Un géant du manga et d'ailleurs nous quitte
Publié le 11 novembre 2024 à 13:00
Le décès de Kazuo Umezu à l'âge de 88 ans marque la fin d'une époque pour le monde du manga et de l'art de l'horreur. Souvent éclipsé en termes de popularité par le célèbre Junji Ito, Umezu était un pionnier qui a posé les bases du genre de l'horreur dans la bande dessinée japonaise, créant des œuvres qui fascinent et dérangent encore aujourd'hui. Plus qu'un simple conteur, Umezu a laissé un héritage artistique qui continue d'inspirer non seulement les fans, mais aussi des générations de mangaka et de créateurs dans le monde entier.
Un artiste révolutionnaire
Kazuo Umezu est surtout connu pour La classe à la dérive (1972), un chef-d'œuvre qui fusionne l'horreur et la science-fiction. L'histoire, qui suit un groupe d'étudiants catapultés dans un futur post-apocalyptique, n'est pas seulement un récit de survie, mais aussi une réflexion sur la fragilité de la société humaine. Ce manga, qui a inspiré un film en prise de vue réelle et une série télévisée, est considéré comme l'un des plus grands exemples de fiction d'horreur au Japon.
Cependant, la grandeur d'Umezu va au-delà d'une seule œuvre. Des titres tels que Orochi, J'ai peur de maman e La fille aux serpents a remis en question les conventions des mangas pour enfants, en interrogeant des thèmes tels que la bonté absolue de la figure maternelle et les rôles traditionnels dans les histoires des jeunes lecteurs. Umezu était un innovateur, capable de mélanger la peur, la tristesse et la profondeur philosophique d'une manière jamais vue auparavant.
Un héritage artistique qui transcende les mangas
La contribution d'Umezu ne se limite pas à la bande dessinée. Son art s'est étendu au cinéma, aux expositions et à d'autres formes d'expression. L'Exposition des grandes œuvres d'art de Kazuo Umezucomposée de 101 pièces, a démontré sa capacité à repousser les limites de la narration visuelle. La maison d'édition Shogakukan, qui a publié un grand nombre de ses œuvres, a célébré sa capacité à révolutionner différents genres, notamment l'horreur, la comédie et la science-fiction, et a rappelé comment le maître a continué à se réinventer tout au long de sa carrière.

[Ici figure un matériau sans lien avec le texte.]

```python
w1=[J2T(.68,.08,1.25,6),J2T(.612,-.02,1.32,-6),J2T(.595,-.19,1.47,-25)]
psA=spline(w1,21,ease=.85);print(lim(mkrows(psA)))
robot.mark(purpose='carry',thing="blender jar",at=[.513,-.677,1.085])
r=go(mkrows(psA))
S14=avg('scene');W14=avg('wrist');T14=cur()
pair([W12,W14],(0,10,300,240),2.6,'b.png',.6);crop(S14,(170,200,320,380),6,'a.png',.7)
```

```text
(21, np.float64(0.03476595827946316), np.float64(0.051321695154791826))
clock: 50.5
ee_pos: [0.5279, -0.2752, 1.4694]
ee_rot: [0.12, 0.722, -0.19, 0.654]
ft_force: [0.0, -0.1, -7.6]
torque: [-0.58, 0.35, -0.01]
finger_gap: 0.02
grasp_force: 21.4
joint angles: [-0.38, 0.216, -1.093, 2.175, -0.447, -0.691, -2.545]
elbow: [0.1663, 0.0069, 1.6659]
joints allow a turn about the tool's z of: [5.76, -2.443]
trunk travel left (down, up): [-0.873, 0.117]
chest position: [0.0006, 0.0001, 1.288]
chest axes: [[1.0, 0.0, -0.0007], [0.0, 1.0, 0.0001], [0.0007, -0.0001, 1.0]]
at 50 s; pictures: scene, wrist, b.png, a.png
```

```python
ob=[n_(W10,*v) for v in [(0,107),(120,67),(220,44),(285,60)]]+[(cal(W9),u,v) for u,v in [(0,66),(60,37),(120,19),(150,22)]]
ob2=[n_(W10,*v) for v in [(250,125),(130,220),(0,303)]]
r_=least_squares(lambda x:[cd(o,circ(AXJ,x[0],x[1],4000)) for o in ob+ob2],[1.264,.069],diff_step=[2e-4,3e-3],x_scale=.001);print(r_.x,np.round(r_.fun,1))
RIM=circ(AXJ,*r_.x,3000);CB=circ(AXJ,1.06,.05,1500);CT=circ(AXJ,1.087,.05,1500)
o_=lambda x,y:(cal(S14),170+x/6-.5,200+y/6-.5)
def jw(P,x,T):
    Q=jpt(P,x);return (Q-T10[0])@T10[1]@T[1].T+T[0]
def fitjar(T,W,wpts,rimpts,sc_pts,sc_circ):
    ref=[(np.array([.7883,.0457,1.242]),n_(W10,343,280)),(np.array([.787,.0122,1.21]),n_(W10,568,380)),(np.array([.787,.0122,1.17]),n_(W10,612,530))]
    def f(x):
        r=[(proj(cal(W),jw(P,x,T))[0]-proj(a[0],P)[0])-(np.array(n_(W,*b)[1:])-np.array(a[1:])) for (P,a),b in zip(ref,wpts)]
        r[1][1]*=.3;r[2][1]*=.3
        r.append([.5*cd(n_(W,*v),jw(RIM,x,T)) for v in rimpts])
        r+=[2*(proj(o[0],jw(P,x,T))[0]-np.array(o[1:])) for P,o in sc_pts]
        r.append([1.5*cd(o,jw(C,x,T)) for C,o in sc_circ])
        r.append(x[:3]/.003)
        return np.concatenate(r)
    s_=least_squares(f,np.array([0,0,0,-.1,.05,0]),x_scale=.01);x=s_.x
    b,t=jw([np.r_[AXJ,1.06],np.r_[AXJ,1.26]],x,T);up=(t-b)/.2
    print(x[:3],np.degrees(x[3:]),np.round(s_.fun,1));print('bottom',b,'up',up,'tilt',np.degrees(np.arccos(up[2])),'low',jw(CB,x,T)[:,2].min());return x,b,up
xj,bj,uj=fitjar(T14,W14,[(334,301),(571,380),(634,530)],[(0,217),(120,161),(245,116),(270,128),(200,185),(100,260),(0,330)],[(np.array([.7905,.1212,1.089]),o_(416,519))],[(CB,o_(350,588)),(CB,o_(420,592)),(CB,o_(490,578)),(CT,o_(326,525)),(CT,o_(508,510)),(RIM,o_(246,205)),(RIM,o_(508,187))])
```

Les mots de ceux qui l'aimaient et l'admiraient
La communauté artistique a rendu hommage au maître. Satonaka Machiko, présidente de l'Association des caricaturistes japonais, a décrit Umezu comme un talent unique :
‘C'était un artiste plein d'énergie et de talent. Ses œuvres n'inspiraient pas seulement la peur, elles étaient aussi porteuses d'une profonde mélancolie et de réflexions philosophiques. J'aurais aimé qu'il reste actif jusqu'à ses 100 ans pour nous montrer de nouvelles formes d'expression.”
Le légendaire Junji Ito a lui aussi exprimé son chagrin :
“Le meilleur souvenir de ma vie, c'est lorsque j'ai parlé avec lui dans la maison Makoto-chan et que nous avons mangé ensemble dans un restaurant italien. Je prie du fond du cœur pour que son âme repose en paix.”
Yusuke Murata, auteur de One-Punch Mana raconté comment Umezu a marqué son enfance :
“C'était ma première expérience de la vraie peur à travers un manga. Enfant, j'étais effrayé même par la couverture, mais je ne pouvais pas arrêter de lire. Merci pour les frissons et l'excitation que vous nous avez procurés.”
Un impact mondial
L'influence d'Umezu ne s'arrête pas au Japon. Son art a également été célébré à l'échelle internationale, comme en témoignent les propos de l'ambassade de France au Japon :
“De nombreuses personnes ont été à la fois terrifiées et fascinées par son art, qui allie grotesque et beauté, horreur et rire, chaos et surréalisme.”
Un héritage immortel
Kazuo Umezu n'était pas seulement un maître de l'horreur, mais un visionnaire qui a redéfini les frontières du manga et de l'art. Son influence perdure non seulement à travers ses œuvres, mais aussi dans le cœur de ceux qu'il a inspirés. Avec sa disparition, le monde a perdu un génie, mais l'écho de son imagination continuera de résonner pour les générations à venir.